È durata poco. Lo stesso giorno, Montezemolo prima ha salutato come «una lezione salutare e positiva» il risultato del referendum francese sulla Costituzione europea. Poi ha annunciato che lunedì 6 giugno, scavalcando ministri e lobbisti italiani, incontrerà il commissario europeo alla Concorrenza, Peter Mandelson, per «accelerare i tempi delle iniziative da intraprendere nei confronti della concorrenza sleale cinese». E il cancan, immediatamente, è ripartito.

DA GIULIANO FERRARA IN POI
Certo, questa delle presunte ambizioni politiche del presidente di Fiat è la classica, lunga storia. Il primo a parlarne esplicitamente era stato Giuliano Ferrara, nel dicembre 2004. Allora, al direttore del Foglio che gli chiedeva conto delle sue ambizioni partitiche, Montezemolo aveva risposto con una lettera puntuta, nella quale negava spazio e legittimità a chiunque, da destra come da sinistra, provasse a tirargli la giacca: «Desidero mettere in chiaro» aveva scritto «che Confindustria non è un organismo politico. Non è un concorrente del governo né uno sponsor dell’opposizione».
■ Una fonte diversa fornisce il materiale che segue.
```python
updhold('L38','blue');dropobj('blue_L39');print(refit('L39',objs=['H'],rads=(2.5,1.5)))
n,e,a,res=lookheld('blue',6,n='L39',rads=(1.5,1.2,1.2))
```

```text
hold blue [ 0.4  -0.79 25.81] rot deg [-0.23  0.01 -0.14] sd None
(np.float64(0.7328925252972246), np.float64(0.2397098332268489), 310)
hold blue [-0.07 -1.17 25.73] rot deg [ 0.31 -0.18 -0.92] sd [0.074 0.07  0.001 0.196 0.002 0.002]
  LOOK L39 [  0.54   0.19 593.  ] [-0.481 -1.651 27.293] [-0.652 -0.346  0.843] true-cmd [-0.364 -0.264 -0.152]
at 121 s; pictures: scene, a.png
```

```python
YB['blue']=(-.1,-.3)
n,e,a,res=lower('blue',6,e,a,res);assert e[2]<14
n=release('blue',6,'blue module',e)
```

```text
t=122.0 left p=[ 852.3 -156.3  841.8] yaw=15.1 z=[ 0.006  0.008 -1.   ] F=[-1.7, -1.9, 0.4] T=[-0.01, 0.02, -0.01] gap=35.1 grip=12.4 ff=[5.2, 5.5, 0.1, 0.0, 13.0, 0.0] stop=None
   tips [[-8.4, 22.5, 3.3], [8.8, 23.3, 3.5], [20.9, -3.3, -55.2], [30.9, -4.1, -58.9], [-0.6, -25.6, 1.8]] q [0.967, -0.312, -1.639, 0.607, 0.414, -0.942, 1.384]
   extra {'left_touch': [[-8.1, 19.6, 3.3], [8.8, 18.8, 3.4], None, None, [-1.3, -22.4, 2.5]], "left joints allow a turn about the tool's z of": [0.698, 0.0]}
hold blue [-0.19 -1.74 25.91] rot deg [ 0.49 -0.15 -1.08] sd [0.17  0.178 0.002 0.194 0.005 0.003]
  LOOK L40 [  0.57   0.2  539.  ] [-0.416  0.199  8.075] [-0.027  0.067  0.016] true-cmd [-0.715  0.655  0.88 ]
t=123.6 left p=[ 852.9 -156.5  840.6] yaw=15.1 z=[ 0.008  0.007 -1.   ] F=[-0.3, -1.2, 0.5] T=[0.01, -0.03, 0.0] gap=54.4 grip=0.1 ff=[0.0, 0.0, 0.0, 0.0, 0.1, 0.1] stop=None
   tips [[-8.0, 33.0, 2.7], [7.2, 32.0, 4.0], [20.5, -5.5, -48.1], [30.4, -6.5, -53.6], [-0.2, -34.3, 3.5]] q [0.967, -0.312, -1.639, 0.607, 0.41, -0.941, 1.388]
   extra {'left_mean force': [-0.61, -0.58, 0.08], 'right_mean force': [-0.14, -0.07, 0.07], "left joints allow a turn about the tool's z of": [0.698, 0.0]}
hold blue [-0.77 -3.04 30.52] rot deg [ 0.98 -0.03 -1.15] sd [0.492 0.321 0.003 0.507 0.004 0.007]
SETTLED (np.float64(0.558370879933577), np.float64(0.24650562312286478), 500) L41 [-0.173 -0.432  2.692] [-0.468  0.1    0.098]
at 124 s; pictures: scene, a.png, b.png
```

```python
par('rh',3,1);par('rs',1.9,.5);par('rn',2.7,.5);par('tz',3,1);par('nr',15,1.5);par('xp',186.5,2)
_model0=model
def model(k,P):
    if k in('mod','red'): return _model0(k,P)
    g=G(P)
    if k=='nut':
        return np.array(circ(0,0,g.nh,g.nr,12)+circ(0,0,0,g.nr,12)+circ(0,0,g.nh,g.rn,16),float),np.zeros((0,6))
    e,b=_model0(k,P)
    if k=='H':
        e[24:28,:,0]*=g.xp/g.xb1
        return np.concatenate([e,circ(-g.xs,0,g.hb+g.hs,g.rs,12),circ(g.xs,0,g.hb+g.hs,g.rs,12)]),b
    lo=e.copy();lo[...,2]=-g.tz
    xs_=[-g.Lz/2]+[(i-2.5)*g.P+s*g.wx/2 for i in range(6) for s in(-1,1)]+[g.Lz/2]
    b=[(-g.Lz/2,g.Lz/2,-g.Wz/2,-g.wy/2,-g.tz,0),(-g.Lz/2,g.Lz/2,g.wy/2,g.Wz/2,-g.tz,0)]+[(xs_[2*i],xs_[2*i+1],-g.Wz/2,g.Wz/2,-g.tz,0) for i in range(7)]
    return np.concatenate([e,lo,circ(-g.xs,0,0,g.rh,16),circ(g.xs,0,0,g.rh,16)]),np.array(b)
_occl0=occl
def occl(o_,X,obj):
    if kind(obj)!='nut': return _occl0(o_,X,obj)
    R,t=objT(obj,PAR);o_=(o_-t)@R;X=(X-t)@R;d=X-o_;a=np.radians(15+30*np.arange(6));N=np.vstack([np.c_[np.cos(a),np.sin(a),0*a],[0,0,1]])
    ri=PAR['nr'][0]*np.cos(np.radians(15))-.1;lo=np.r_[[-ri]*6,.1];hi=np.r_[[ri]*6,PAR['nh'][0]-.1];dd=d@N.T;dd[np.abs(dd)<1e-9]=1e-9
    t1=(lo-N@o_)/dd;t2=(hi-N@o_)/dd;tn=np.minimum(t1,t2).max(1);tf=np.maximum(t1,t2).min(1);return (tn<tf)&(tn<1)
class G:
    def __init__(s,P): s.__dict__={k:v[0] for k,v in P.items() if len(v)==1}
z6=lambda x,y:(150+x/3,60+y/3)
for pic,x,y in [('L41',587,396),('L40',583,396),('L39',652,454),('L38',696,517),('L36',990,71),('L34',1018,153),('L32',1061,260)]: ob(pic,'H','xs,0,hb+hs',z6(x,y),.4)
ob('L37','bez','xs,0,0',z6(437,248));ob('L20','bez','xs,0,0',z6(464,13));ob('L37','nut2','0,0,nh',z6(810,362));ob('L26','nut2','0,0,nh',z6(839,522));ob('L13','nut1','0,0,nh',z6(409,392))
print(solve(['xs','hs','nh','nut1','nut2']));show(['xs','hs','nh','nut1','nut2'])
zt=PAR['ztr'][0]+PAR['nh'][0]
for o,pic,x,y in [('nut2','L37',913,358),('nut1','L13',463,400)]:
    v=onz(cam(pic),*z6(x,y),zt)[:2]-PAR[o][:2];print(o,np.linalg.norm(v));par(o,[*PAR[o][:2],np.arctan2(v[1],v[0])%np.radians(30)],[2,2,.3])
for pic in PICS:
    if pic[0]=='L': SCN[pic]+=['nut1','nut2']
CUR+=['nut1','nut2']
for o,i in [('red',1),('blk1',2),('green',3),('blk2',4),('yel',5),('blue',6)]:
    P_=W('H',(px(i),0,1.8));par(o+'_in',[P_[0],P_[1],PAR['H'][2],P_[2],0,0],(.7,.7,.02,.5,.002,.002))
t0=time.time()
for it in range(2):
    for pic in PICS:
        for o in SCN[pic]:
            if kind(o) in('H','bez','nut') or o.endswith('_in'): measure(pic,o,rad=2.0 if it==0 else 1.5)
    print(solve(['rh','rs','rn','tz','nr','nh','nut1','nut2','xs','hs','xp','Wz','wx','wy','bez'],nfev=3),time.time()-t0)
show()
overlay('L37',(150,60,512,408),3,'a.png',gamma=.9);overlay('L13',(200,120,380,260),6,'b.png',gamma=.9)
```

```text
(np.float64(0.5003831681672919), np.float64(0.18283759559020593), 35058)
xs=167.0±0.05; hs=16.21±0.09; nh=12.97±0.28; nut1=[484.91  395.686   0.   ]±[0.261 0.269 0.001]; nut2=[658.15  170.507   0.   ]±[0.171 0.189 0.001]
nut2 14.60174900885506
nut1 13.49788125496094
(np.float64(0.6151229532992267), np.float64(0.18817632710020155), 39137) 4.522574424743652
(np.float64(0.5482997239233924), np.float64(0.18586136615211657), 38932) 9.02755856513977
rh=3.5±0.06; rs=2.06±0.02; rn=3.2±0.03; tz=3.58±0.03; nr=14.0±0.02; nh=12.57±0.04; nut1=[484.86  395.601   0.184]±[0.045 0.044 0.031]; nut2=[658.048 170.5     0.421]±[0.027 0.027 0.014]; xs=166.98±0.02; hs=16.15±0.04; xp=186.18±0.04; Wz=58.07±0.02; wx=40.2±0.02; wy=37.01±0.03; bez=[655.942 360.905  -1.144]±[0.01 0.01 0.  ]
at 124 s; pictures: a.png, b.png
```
Intervistato in gennaio da Economy, anche Innocenzo Cipolletta, il presidente del Sole 24 Ore assai vicino a Montezemolo, aveva confermato: «Le sue ambizioni politiche? Semplicemente non esistono». Ma aveva subito aggiunto, con un pizzico di veleno: «La carenza di leadership in Italia provoca anche questo tipo di voci». Come a dire: rispetto a questa classe politica, il presidente della Confindustria potrebbe solo fare di meglio.
In febbraio era stato invece Paolo Panerai, direttore ed editore di Milano Finanza, a presentarsi come esegeta (sia pure dichiaratamente non autorizzato) del Montezemolo-pensiero: «Non scenderà in politica, almeno in quella partitica e parlamentare, almeno per il prossimo turno elettorale». Poche righe dopo, Diego Della Valle, l’imprenditore notoriamente vicino a Montezemolo, veniva dipinto come parte di «un disegno coordinato» che avrebbe consentito «ai due amici (cioè Montezemolo e Della Valle, ndr) di prepararsi alla presa del potere politico».

PROSPETTIVA A MEDIO TERMINE
Presa del potere: un’espressione un po’ cruda, forse. Ma efficace. Così, oggi, sembra assumere un altro tono la voce impostata del presidente di Confindustria, le mani strette ai bordi del palchetto dell’assemblea: «Per ricostruire l’Italia ci vuole una guida politica e istituzionale, una classe politica con competenze elevate… E non intendo solo i partiti, ma anche istituzioni, associazioni, imprese e tutti coloro che non limitano il proprio agire al conseguimento di una pur legittima soddisfazione personale».
Sabato 4 giugno, Montezemolo è atteso a Santa Margherita Ligure. Il suo intervento riguarderà un tema complesso: «Generazioni, sviluppo, imprese familiari, crisi, mutazioni e futuro di un modello di successo». Sarà un’altra occasione per parlare di sé. E, forse, anche di quello che vuole fare veramente.